Somit haben wir die Zeitzeugenberichte unserer Landsleute und die Version der tschechischen Landsleute.

Mit Historikern aus Österreich, Tschechien und von unserer Seite Frau Dr. Elke Krafka, werden wir diese beiden Zeitzeugen Dokumentationen gegenüberstellen und erläutern.

Nur wer sich der Sichtweise Anderer stellt, kann sich damit auseinandersetzen.

Dr. Kacetl macht die Organisation und ist als Historiker des Südmährischen Landesmuseums in Znaim, der Fachmann vor Ort.

Er kennt die Bevölkerung, kann die Strömungen und Meinungen, die im Vorfeld vorhanden sind einschätzen.

So ein Seminar in Znaim ist eine gute Chance mit der heutigen Bevölkerung in Kontakt zu kommen, hätte man uns das vor einem Jahr prophezeit, dass dies möglich ist, wären wir wohl sehr skeptisch gewesen.

Da der Kontakt zur Stadtverwaltung nicht vorhanden war und nur durch eine Hand voll Privatpersonen, wir den Kontakt in den HK-Znaim pflegen konnten.

Es gilt bei solchen Veranstaltungen, Stellung zu beziehen! Nachzufragen und offen zu sein im 21-Jahrhundert. Aber Unrecht, egal wo, in welchem Land, von welchen Personen wann immer auch begangen, bleibt Unrecht!

Auf der großen Bühne der Politik hat man wenig erreicht!

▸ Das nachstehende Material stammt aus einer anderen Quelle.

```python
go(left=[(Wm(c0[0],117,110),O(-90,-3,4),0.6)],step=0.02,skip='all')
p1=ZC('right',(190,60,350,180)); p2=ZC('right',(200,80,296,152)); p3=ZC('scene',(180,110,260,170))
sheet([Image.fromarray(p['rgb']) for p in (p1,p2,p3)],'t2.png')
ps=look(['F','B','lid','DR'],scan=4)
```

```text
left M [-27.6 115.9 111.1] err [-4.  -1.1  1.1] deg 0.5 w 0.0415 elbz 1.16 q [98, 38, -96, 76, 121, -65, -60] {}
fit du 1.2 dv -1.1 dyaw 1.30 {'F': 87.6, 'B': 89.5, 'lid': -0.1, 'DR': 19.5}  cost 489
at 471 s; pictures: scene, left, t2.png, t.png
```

So halten wir es mit Reinfried Vogler, der immer sagt im Kleinen, von der Basis aus kann man etwas erreichen.

 

Den Abschluss der Veranstaltungen hatten wir mit dem Kochen Südmährisch am 07.10.2018. Es gab Tafelspitz mit Apfelkren und zum Nachtisch selbstgemachten Apfelstrudel! Speisen die wir von unseren Eltern und Großeltern her kennen. Das Kochen, die Anekdoten, die man sich dabei erzählt, das Erinnern macht in jedem Jahr große Freude und eine gewisse Wehmut schwingt wohl immer mit.

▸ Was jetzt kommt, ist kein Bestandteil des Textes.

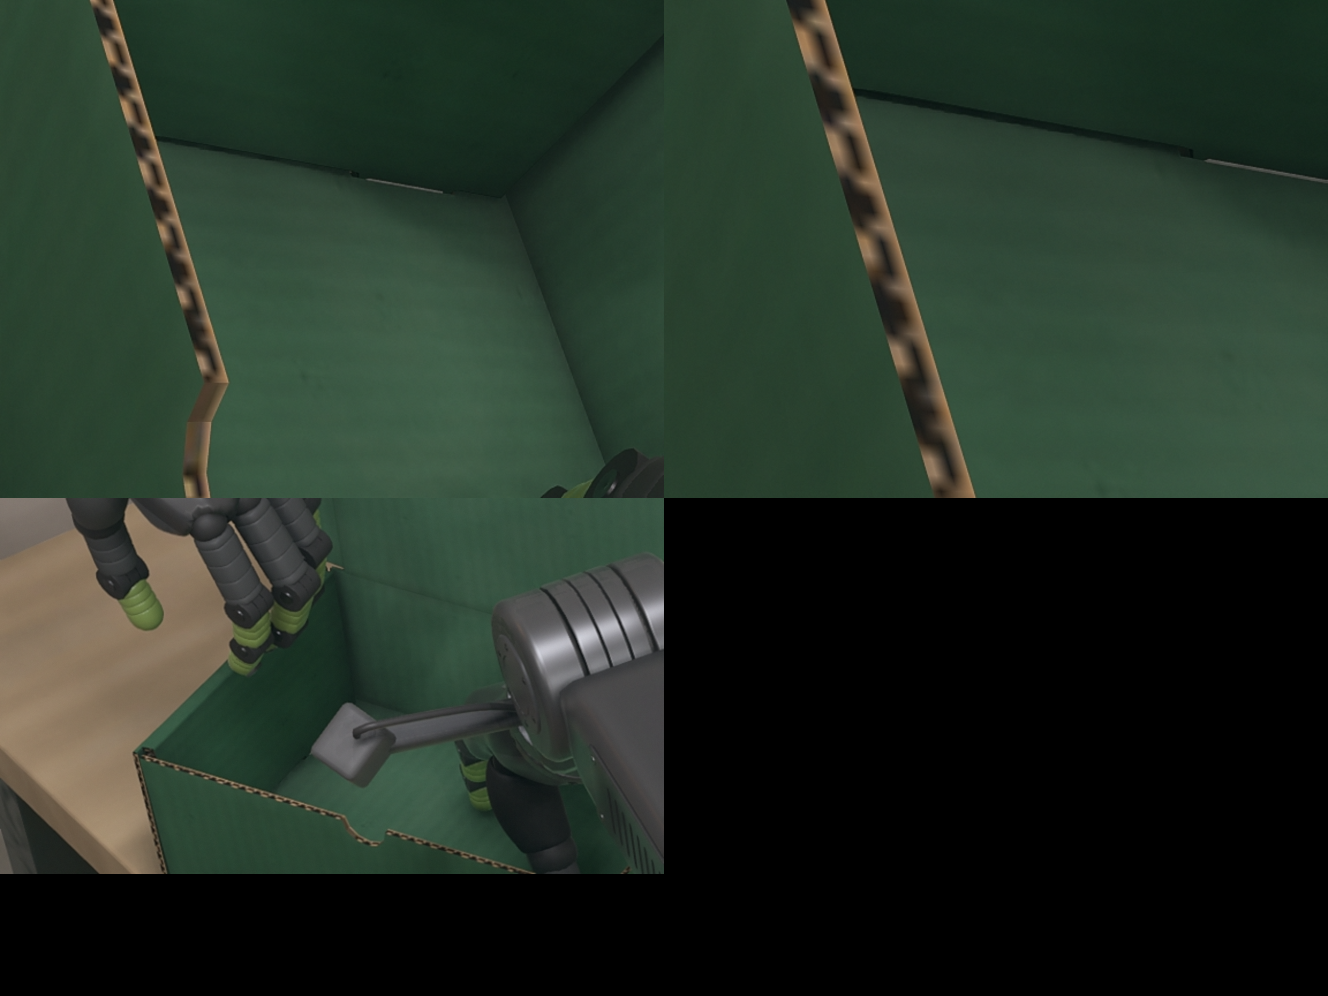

In 2019 haben wir das Koche Südmährisch auf Morgen verlegt, Beginn 10:00! Wie immer beim Kochservice Schenzielorz.

Auf dem Kochzettel stehen: Znaimer Gurkensuppe und Schinkenfleckerln! Mit Original Geselchtem aus Österreich!

 

Was bleibt von so einem Jahr?

Einige neue Teilnehmer, die interessiert sind, wo niemand mehr da ist den man fragen kann.

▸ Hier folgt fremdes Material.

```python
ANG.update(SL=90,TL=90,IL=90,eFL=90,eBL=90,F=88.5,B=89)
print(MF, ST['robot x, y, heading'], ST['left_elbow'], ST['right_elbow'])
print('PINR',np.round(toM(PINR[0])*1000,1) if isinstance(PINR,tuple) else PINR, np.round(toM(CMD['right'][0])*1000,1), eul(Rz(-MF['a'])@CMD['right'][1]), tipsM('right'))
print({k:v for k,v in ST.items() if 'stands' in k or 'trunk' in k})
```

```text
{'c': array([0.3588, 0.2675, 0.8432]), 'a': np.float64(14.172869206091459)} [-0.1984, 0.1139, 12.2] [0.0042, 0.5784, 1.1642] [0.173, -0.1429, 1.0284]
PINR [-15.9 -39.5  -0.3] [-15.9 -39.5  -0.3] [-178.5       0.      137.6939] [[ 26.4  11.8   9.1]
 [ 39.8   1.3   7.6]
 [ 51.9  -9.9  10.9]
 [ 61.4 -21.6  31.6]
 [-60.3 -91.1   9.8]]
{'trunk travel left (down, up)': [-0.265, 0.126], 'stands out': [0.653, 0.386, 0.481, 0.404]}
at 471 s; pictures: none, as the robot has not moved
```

Sie mit einzubeziehen, geschichtliches Wissen zu vermitteln, wie es zu der Vertreibung unserer Vorfahren kam, welche politischen Entscheidungen verantwortlich waren.

 

Was aber in Zukunft für unsere Volksgruppe wichtig sein wird: Gemeinschaft zu pflegen grenzübergreifend, Zusammenhalt zu zeigen, uns nicht in eine „Rechte Ecke“ drängen lassen. Da wo es nötig ist ganz klar Stellung zu beziehen. Aber auch offen zu bleiben, für unsere Nachbarn, der Nachgeborenen Generation auf der tschechischen Seite.

 

Zum guten Schluss:

Wir, „Die Junge und Mittlere Generation“, danken der Vorstandschaft des „Südmährerbundes“ für das entgegengebrachte Vertrauen und die Unterstützung.

Und allen Landsleuten die durch Ihre Teilnahme uns unterstützt haben.